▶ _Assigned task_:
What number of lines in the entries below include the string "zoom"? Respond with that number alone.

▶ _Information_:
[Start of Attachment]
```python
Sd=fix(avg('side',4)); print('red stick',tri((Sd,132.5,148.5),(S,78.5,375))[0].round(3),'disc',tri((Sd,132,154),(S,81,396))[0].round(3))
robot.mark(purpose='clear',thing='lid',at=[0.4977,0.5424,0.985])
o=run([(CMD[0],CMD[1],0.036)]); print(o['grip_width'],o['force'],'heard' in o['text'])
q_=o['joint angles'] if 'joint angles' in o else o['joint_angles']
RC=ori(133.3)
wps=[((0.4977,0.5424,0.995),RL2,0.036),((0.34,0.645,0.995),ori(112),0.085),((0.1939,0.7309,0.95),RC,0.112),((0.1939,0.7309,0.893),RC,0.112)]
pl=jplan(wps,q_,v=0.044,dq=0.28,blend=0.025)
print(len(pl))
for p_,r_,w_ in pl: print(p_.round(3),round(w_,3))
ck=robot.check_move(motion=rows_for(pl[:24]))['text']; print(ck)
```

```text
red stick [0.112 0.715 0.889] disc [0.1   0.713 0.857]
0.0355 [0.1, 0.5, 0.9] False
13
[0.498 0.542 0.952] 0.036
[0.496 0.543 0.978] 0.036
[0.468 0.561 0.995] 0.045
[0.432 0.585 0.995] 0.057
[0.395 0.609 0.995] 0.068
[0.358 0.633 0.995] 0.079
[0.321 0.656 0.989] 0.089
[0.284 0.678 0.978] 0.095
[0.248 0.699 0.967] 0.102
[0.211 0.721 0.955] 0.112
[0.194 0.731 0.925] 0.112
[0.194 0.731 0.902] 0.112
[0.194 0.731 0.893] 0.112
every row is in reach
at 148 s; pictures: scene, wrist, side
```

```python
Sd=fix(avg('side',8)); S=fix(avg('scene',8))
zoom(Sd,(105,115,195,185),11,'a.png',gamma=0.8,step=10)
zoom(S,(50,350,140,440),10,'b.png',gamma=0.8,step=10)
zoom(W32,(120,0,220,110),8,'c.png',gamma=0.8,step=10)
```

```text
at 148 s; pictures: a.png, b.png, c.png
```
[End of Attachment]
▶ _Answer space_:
3